Commentary

Just An Online Minute... Verizon Rescinds Text Message Block

This morning, after news broke that Verizon had refused to allow the abortion rights group Naral Pro-Choice America to send text messages to supporters, the telecom changed its position. Now, the company says it will allow Naral to send text messages.

"The decision to not allow text messaging on an important, though sensitive, public policy issue was incorrect, and we have fixed the process that led to this isolated incident," Jeffrey Nelson, a company spokesman, told The New York Times in a statement. The turnaround came just hours after the Times posted an online story about Verizon refusing to allow Naral to send text messages.

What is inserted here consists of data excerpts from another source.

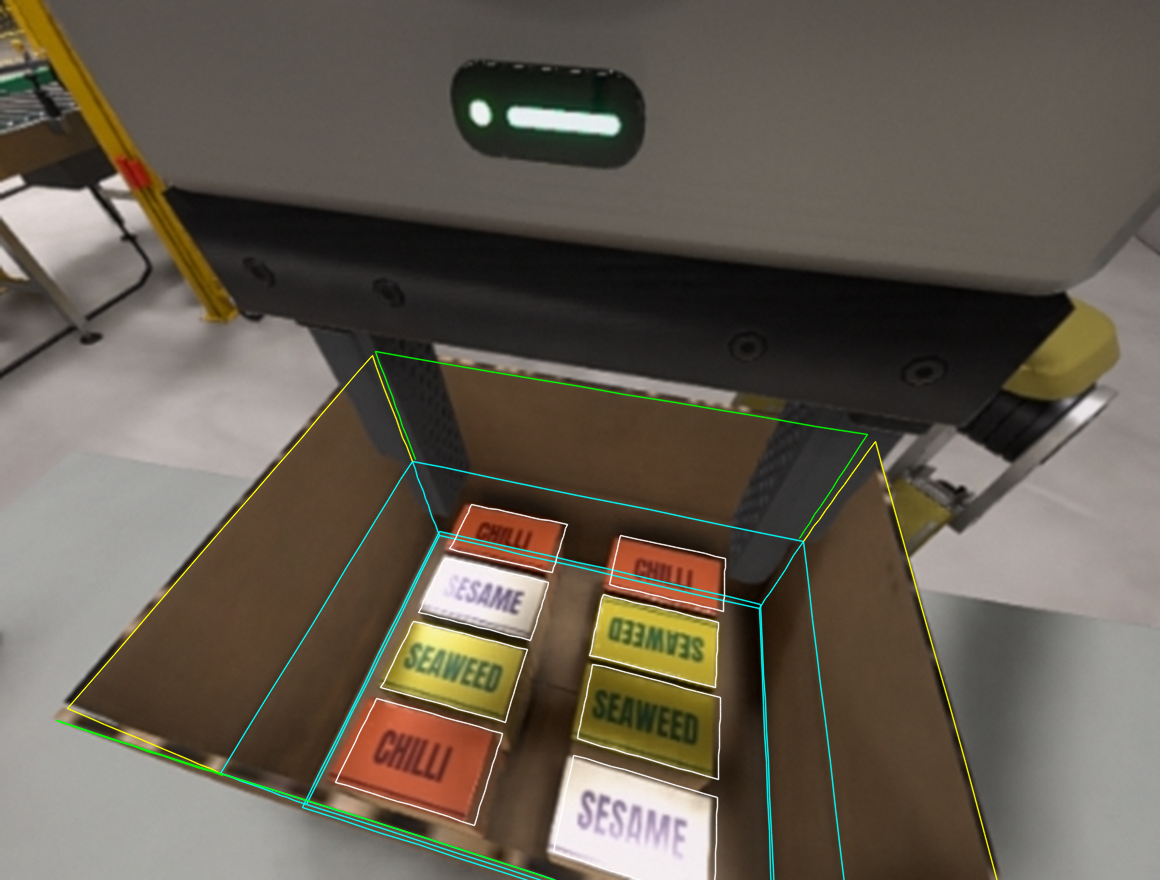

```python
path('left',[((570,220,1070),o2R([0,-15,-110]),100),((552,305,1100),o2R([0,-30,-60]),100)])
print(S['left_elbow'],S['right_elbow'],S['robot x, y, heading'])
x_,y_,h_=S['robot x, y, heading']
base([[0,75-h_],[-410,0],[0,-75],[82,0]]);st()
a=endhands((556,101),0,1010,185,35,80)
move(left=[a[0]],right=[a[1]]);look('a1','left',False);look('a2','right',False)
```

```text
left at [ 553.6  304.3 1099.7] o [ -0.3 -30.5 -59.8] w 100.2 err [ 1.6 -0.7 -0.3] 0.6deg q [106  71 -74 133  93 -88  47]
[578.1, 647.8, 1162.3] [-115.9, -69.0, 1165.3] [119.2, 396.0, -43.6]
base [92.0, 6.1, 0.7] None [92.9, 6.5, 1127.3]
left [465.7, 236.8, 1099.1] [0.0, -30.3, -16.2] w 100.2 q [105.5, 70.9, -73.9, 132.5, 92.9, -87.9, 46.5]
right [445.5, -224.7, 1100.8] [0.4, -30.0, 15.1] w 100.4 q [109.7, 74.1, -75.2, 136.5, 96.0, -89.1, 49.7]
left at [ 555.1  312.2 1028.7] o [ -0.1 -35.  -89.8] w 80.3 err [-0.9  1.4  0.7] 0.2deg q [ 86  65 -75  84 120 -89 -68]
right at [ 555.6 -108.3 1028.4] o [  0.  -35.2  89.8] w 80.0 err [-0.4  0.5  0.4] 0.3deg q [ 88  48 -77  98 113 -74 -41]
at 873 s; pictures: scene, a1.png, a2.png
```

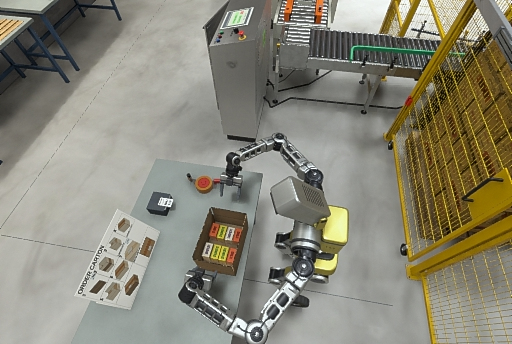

Even though Verizon reversed itself, the incident shows what can happen when Internet access providers pick and choose which content to allow over their networks. As last night's Times article pointed out, that power is at the heart of the debate over whether to pass net neutrality laws, which would prohibit Internet access providers from refusing to transmit certain content or degrading service to some publishers.

Here, Verizon undoubtedly was concerned about the bad press it was receiving for prohibiting a group with a sizable opt-in membership from sending text messages, but it's not clear how Verizon or telecoms will treat other, less well-known groups. For that matter, it's also not clear how many nonprofits or political groups Verizon has blocked from sending text messages in the past.